ELGIN — Spencer Hightower is much like many other 13-year-old boys: He loves sports — football, basketball and baseball are his favorites. He also loves animals. He has his own steer and hogs that he has shown at fairs and wildlife expos for several years.
But in one important way, the Elgin boy is very unlike most of his peers. In July 2008, his doctor told him he could no longer play the sports he loves so much and can’t even show his steer. The doctor said that if Spencer overexerts his body, he could be seriously injured or even die.

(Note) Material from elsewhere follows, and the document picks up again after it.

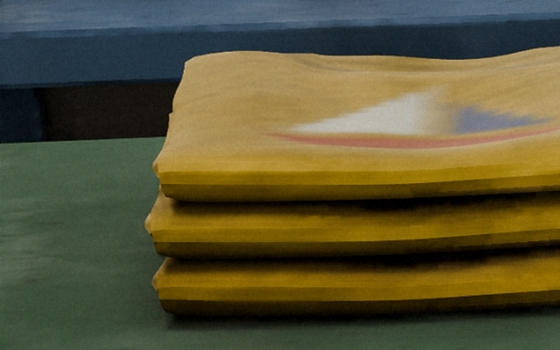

Spencer suffers from a rare condition called Ehlers-Danlos syndrome (EDS), which causes the connective tissues that support the skin, muscles and ligaments to become fragile and “hypermobile.”
According to the Ehlers-Danlos National Foundation website, www.ednf.org, these tissues stretch farther than normal tissues and don’t return to their original condition, causing many problems throughout the body, especially in very active people. The fragile skin and unstable joints found in EDS are the result of faulty collagen. Spencer’s mother, E’Lise Hightower, had long suspected her son may have EDS.

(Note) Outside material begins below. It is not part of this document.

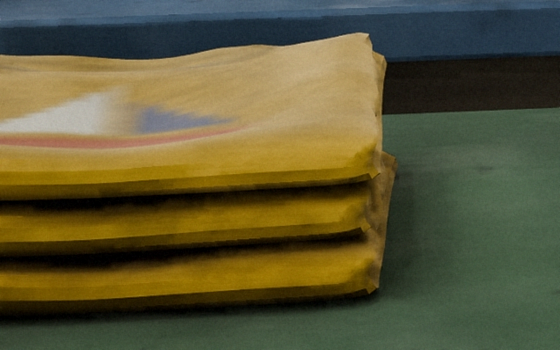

One of the hallmarks of the disease is having extremely flexible joints and stretchy skin, and she had a third cousin who had these symptoms.
“She would always pull her nose out real far and kiss her elbow and stretch her skin out and pull her ears out and flip her eyelids up,” E’Lise said. Her cousin did these things to be funny. E’Lise recognized some of the same facial features in Spencer that her cousin had — big eyes, thin translucent-looking skin, a pinched, small nose — but E’Lise had no idea how serious the condition was in her son.
Even as a small child, the Hightowers knew their son was different.
“He was always covered from head to toe with bruises,” E’Lise said. He cried and
complained of pain constantly, and his cry was unlike the cries of most toddlers, his mother said. His eyes were larger than average, so big that his eyelids didn’t completely cover them when he slept.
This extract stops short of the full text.